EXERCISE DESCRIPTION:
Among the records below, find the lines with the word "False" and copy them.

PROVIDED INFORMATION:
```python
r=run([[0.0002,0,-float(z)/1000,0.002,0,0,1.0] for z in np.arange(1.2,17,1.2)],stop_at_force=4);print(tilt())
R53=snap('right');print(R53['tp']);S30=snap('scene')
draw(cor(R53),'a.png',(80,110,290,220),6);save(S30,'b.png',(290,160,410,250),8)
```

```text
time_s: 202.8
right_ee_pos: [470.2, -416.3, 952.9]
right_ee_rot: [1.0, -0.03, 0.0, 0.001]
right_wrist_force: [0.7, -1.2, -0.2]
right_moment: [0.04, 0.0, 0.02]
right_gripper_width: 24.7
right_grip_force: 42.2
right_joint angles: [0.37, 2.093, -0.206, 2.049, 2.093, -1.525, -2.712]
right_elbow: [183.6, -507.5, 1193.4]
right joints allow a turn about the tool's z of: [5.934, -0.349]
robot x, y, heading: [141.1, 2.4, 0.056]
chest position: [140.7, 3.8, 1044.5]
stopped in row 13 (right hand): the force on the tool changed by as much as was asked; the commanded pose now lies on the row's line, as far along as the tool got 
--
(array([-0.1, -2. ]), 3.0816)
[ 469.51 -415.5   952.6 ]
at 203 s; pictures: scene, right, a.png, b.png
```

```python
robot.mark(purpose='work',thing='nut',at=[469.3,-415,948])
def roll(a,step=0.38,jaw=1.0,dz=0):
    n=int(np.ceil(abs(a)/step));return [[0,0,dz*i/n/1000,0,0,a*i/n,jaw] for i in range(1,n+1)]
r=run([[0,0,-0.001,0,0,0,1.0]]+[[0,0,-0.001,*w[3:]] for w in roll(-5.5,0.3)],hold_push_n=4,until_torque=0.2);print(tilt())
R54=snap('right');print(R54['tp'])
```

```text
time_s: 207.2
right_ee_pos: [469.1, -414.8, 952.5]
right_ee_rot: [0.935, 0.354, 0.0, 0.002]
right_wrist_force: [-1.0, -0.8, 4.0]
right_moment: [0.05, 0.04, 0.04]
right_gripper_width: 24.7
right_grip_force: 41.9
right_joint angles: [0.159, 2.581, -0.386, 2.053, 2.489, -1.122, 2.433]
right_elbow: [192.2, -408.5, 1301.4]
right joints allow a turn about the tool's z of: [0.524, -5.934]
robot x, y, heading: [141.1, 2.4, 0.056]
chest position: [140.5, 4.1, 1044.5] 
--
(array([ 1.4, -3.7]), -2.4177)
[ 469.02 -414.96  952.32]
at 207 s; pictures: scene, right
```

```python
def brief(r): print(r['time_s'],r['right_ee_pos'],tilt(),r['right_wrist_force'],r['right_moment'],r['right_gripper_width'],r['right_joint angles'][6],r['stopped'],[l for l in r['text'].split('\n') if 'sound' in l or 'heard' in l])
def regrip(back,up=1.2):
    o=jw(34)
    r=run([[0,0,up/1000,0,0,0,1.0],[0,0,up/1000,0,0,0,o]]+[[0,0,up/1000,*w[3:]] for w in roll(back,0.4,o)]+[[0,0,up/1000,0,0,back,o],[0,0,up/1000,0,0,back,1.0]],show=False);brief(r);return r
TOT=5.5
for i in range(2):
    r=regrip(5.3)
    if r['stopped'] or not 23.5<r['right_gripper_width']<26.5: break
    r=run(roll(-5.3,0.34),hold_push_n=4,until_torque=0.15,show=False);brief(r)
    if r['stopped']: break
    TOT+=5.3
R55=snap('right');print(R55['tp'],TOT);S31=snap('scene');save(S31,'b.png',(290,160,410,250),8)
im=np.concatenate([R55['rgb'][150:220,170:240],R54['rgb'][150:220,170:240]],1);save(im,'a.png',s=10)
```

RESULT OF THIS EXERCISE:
    r=run([[0,0,up/1000,0,0,0,1.0],[0,0,up/1000,0,0,0,o]]+[[0,0,up/1000,*w[3:]] for w in roll(back,0.4,o)]+[[0,0,up/1000,0,0,back,o],[0,0,up/1000,0,0,back,1.0]],show=False);brief(r);return r
    r=run(roll(-5.3,0.34),hold_push_n=4,until_torque=0.15,show=False);brief(r)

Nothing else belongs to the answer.